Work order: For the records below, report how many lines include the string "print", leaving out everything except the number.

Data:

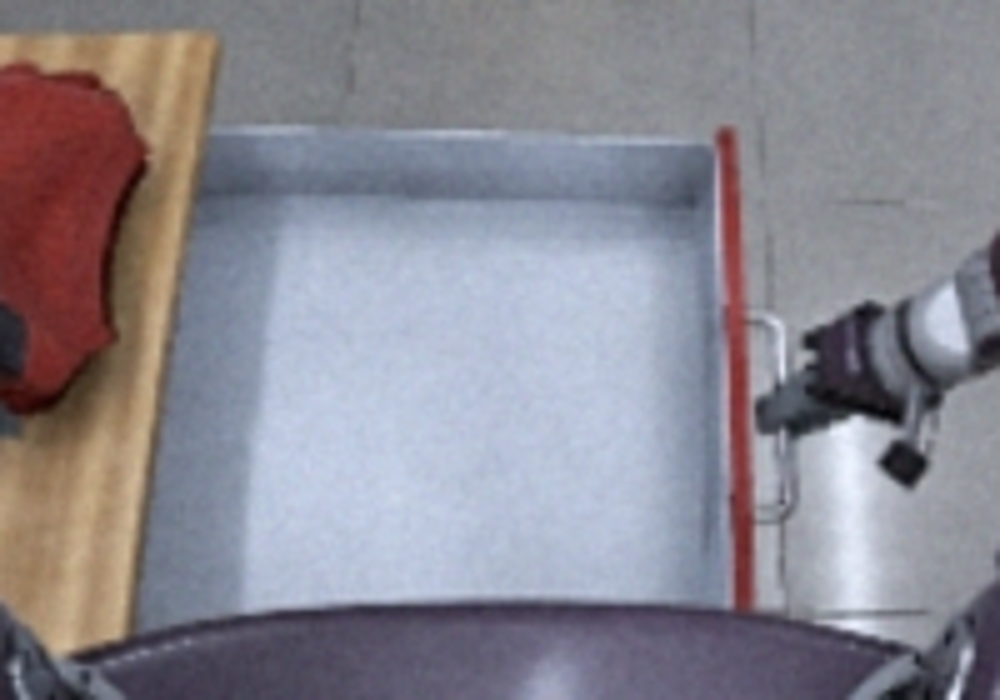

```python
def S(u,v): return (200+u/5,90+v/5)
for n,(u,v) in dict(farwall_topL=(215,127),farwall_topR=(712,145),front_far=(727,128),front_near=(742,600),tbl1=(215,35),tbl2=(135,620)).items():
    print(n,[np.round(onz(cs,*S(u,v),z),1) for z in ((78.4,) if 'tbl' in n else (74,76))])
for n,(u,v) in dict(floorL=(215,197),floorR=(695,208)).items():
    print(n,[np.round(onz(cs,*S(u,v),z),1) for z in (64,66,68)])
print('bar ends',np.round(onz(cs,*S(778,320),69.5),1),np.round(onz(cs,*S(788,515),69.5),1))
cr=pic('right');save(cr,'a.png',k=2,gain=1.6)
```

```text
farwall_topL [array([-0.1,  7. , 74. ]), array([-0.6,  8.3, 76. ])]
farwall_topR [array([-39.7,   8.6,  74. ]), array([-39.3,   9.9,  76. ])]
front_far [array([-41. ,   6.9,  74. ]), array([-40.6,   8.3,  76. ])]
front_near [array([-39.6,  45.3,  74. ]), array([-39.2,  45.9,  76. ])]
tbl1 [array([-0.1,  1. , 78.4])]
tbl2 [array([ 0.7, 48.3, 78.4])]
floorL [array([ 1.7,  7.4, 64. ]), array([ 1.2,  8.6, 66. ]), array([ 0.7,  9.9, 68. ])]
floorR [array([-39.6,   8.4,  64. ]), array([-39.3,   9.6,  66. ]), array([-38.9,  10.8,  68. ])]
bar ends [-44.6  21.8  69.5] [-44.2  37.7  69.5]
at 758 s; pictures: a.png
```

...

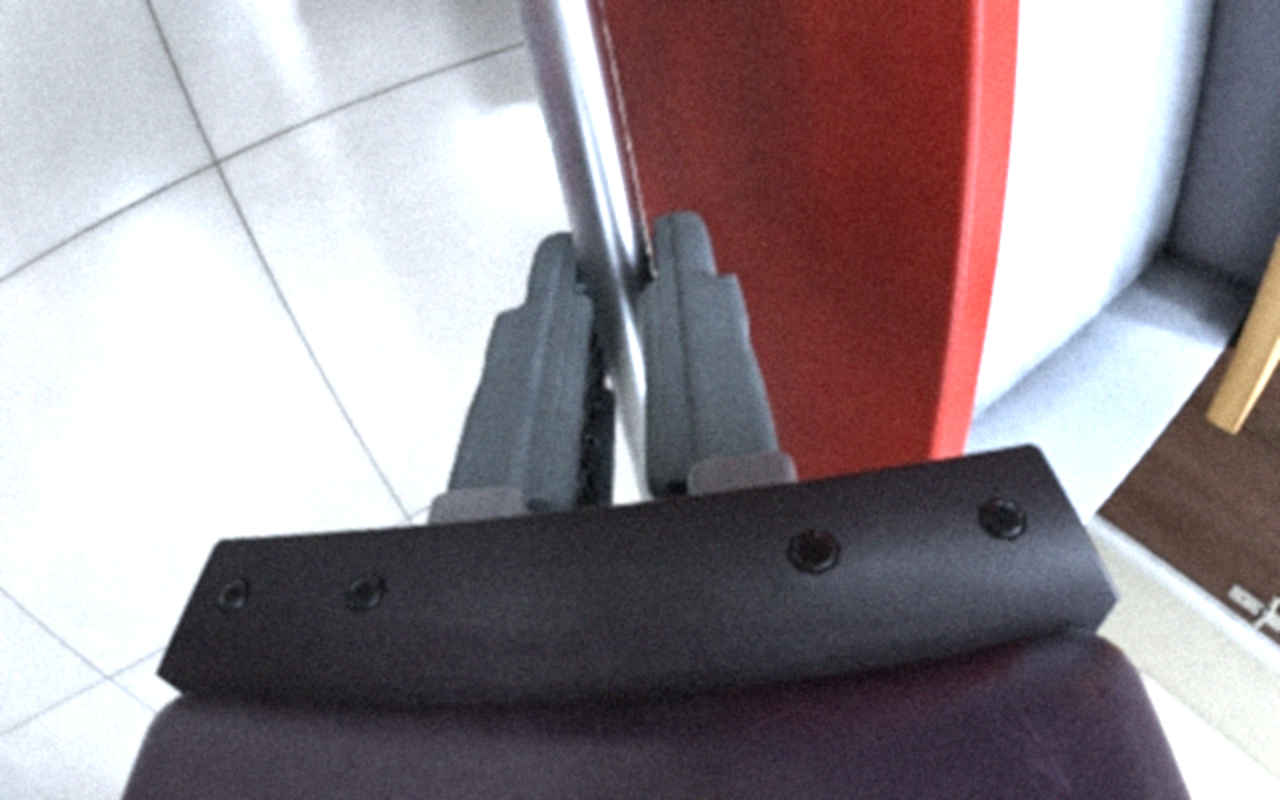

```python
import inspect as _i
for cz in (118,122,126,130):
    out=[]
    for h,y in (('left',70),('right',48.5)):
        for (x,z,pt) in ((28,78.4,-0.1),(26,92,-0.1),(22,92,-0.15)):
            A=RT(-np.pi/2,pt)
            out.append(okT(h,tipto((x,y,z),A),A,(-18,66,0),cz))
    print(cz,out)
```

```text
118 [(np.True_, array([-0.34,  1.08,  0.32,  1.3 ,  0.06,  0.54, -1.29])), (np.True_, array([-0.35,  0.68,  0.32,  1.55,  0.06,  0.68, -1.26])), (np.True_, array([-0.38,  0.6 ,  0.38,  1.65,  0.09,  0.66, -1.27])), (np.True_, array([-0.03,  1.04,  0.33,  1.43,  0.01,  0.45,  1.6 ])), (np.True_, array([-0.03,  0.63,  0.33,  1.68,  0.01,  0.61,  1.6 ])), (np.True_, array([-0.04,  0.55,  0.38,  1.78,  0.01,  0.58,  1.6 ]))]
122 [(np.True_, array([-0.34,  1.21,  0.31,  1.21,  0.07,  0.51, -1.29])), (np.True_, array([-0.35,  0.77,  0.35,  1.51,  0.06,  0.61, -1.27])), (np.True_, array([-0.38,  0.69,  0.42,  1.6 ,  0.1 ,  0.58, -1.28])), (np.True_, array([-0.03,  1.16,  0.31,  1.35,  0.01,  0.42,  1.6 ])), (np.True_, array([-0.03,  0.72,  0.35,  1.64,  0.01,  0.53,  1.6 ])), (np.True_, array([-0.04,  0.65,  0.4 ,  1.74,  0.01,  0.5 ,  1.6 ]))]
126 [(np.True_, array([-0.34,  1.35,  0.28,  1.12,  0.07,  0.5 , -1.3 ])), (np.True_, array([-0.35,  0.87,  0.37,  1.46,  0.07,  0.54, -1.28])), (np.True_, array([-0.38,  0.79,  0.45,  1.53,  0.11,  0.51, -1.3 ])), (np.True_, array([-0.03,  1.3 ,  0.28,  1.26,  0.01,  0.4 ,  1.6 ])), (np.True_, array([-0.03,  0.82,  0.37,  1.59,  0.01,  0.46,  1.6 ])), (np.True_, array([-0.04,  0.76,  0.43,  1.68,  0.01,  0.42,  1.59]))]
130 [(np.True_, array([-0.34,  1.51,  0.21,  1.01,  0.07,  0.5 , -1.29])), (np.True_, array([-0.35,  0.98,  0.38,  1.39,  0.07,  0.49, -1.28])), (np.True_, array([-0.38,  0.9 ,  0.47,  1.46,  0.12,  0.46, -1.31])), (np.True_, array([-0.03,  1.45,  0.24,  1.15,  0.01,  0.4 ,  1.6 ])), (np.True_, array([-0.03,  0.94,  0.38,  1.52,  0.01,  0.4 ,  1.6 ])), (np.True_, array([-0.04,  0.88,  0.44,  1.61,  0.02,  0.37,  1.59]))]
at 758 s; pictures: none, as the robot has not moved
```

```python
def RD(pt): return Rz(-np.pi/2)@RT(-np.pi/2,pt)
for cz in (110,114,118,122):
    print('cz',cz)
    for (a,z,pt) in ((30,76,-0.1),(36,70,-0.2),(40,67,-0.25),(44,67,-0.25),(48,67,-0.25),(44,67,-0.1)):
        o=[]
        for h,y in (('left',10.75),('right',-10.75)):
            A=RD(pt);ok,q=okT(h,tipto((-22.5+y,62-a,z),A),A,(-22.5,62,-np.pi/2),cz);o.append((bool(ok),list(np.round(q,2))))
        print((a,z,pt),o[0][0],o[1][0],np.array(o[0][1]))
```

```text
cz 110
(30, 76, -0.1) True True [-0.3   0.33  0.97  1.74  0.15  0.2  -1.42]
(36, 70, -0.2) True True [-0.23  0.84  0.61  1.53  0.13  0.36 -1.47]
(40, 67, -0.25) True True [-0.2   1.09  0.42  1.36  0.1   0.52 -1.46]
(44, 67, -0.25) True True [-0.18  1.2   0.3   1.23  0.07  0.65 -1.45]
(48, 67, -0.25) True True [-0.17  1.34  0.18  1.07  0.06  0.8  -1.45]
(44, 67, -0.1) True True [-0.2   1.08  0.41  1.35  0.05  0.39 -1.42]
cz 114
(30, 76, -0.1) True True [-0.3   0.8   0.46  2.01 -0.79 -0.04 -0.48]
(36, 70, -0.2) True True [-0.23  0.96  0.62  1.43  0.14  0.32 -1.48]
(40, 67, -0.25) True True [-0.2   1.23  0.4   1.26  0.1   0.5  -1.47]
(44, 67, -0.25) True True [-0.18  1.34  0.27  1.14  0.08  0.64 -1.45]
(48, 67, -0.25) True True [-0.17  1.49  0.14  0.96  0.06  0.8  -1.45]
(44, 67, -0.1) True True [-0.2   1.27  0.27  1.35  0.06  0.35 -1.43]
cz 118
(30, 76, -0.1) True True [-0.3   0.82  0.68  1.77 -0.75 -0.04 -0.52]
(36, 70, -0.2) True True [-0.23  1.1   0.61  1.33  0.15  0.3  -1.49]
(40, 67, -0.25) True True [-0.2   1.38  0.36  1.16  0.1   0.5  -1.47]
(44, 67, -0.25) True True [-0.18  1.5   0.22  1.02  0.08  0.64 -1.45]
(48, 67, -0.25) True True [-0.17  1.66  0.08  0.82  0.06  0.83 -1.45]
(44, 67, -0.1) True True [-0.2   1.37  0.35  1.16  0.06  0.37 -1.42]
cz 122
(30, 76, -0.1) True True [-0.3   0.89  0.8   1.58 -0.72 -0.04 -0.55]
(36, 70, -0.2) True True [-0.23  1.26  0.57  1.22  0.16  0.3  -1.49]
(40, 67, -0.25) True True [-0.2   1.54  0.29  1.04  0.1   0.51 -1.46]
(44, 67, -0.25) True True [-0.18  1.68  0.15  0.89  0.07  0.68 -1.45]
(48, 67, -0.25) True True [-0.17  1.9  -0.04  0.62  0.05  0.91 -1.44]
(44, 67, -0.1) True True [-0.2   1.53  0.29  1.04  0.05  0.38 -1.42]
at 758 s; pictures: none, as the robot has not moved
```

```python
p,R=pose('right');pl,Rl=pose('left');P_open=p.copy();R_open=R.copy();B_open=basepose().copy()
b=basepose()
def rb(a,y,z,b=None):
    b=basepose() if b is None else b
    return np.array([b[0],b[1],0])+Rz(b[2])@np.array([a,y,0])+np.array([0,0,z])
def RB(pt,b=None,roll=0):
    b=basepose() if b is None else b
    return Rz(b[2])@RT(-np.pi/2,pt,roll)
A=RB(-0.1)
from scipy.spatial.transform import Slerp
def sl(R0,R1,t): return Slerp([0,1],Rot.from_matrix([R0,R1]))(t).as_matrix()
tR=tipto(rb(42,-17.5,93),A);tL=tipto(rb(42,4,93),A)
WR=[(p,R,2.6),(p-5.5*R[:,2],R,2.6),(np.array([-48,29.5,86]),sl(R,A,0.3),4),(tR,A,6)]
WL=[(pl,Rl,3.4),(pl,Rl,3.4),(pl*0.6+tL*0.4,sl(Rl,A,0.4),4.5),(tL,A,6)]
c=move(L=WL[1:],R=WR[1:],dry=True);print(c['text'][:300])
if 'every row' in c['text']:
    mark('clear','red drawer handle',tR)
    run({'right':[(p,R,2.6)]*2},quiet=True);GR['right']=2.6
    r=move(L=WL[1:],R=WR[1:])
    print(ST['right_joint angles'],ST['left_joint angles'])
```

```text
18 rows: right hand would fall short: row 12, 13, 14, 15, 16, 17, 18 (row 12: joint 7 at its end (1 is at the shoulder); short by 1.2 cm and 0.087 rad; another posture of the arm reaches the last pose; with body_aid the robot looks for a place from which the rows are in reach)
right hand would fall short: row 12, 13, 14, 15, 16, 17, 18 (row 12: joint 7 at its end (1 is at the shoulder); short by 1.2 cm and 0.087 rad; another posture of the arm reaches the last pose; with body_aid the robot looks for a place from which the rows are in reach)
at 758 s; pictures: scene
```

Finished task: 8